Kwong attributes her success to establishing a clear identity and a strong sense of self. "When people come to this restaurant, they know they’ve been to billy kwong. Why do they know that? Because of the appearance, the style of service, because we’ve got the hand-written menus, we’ve got our little logo and the flowers—it’s got a really strong look about it and it’s got a very strong sense of self."

Part of establishing billy kwong’s identity meant answering questions about exactly what Kwong wanted her customers to get from the product, the service and the whole encounter. "Everything in the business reflects your essence."

Kwong had set her plan from day one: to create a Chinese eating house. "We knew we wanted to have a little hole-in-the-wall place that just served really great food, good value, and we always wanted it to be an easy place to come into."

And she has succeeded. When first entering the restaurant, its size is surprising. The dining room is small and intimate (despite the cabbages taking pride of place in front of the window) and the open-plan kitchen is only partly partitioned by two cabinets, so customers get a complete sensory experience from the sights, sounds and tastes of the food being cooked only a few metres away. "The kitchen is the heart of the place, so that’s why we have an open kitchen."

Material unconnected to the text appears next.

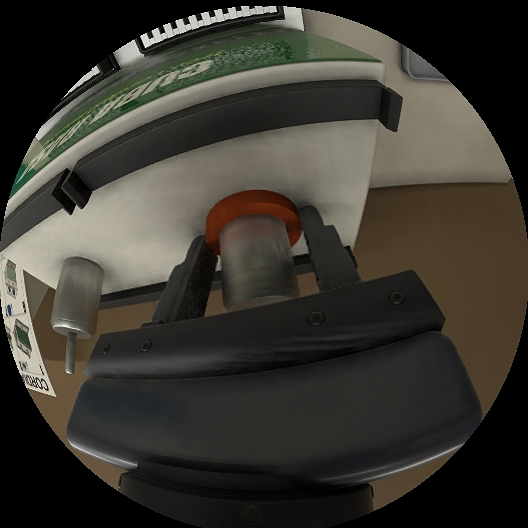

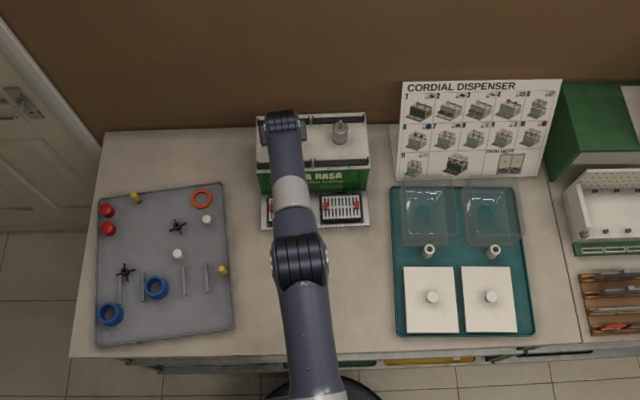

She also had a clear idea of the proposed suburb in Sydney, and clientele, the menu—strictly Chinese food—and even the suppliers she wanted to use. She knew the atmosphere she wanted to create, from the fresh flowers to the jazz. "I knew right down to the colour toilet paper—every single detail."

The biggest evolution has been Kwong’s attitude to the business. "In those first two years I held on to it very tightly because it was like a little baby," she says. Now, after taking a step back and with time for other things—including a popular ABC television series and cookbook, Heart and Soul, and being a guest at various cooking and non-cooking events—Kwong is looking forward to new directions.

"I am taking great pleasure in teaching people the beauties of Chinese food," she says. "And judging by the clientele, they’re into it … they are very discerning, foodie types."

She also looks to improving suppliers, one day making organic vegetables a part of the menu and continuing her commitment to quality. "I only do things I believe in, or that reflect billy kwong values," she says. "I guess that’s what’s changed, I’m having a broader view on everything. It’s not just a restaurant on Crown Street, this little business, it’s actually a whole way of life for me."